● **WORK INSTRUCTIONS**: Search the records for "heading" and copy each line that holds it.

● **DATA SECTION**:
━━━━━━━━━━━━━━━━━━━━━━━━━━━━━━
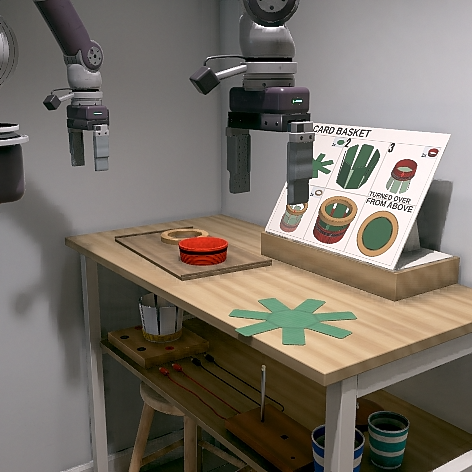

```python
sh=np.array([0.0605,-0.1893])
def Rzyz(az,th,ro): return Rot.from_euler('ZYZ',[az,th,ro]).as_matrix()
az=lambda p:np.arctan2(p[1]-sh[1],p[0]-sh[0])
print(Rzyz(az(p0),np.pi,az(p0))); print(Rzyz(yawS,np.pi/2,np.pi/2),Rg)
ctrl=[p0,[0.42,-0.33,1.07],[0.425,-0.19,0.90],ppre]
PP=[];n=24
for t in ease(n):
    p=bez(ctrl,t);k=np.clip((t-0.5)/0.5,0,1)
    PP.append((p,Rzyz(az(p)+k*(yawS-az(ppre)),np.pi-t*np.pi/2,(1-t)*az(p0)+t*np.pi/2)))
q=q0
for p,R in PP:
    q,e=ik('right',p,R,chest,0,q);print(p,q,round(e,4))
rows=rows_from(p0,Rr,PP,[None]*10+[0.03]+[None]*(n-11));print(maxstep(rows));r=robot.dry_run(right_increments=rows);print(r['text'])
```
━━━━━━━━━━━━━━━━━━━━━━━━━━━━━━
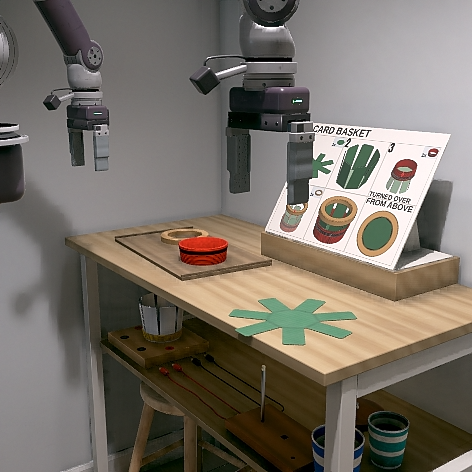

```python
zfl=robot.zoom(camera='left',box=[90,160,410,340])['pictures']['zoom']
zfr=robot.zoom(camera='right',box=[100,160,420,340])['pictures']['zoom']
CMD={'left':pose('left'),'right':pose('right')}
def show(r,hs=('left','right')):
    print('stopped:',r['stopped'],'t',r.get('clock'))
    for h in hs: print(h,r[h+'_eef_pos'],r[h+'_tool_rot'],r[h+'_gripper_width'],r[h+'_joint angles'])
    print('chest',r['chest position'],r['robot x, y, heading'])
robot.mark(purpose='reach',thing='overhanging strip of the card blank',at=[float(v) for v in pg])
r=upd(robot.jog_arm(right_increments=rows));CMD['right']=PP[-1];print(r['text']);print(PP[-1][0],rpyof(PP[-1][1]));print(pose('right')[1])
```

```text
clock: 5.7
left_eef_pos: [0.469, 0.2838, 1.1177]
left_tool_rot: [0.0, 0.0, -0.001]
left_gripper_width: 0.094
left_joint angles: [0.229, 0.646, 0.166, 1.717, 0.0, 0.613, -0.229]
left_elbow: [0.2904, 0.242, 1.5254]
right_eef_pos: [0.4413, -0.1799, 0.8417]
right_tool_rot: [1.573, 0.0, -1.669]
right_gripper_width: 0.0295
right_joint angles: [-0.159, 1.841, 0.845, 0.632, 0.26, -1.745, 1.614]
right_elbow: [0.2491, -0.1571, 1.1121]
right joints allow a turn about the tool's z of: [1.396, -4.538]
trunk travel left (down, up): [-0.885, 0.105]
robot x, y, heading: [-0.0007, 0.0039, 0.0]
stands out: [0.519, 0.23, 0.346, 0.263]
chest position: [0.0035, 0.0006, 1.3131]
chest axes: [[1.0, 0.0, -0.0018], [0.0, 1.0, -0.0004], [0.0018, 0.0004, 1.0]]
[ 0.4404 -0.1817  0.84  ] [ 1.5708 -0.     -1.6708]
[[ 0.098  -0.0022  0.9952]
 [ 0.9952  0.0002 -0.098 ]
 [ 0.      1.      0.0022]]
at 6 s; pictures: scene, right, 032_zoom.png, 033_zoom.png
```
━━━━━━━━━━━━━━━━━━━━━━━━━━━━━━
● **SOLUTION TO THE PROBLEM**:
    print('chest',r['chest position'],r['robot x, y, heading'])
robot x, y, heading: [-0.0007, 0.0039, 0.0]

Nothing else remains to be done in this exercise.